There seems to be something going around on the Grand Strand that's making people sick. It's not the flu, but it is causing sniffles, sneezes and a day or two of lost work for those who catch it.
It has many people thinking about the flu season ahead and though the peak of the season is still months away, you can already find plenty of pharmacies and clinics around the Grand Strand putting the word out that flu shots are available.
While it may seem too soon to be thinking about it, health officials say this may just be the right time to get a shot.
Retired nurse Alice Robertson came to the Beach Urgent Care clinic in Myrtle Beach Tuesday to get her vaccination.
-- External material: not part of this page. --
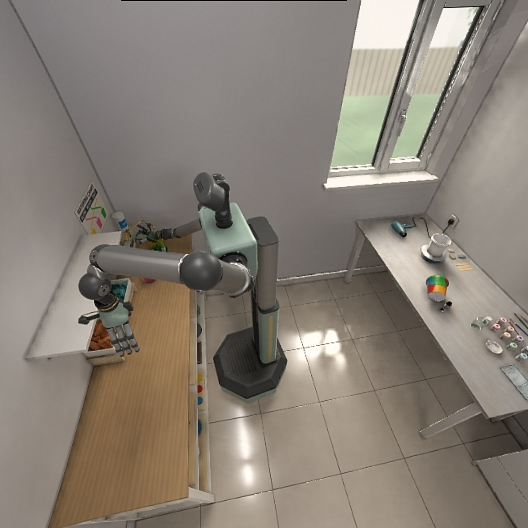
"Get it done early because you never know when the flu season's going to really start. I found that out as being a nurse that, it'll start and creep along and then all of a sudden, it just blasts out," Robertson said. In past years she said some locations ran out of the vaccine early and it was no longer available when she wanted it. She's taking no chances this year.
The clinic's president Dr. Ron Reynolds advises his patients to get their shots out of the way early in the season, when the vaccine is readily available.
"It takes a couple weeks for it to build up in your system, so even if you get it today, you won't have the immunity for 10 to 14 days, so again, the sooner the better," Reynolds said.
Patients shouldn't be concerned the vaccine will lose its potency before the end of the flu season, which usually peaks in mid-winter, Reynolds said. "There's not a feeling that if you get it first thing when it comes out, that it's not going to be strong enough in February. It will be."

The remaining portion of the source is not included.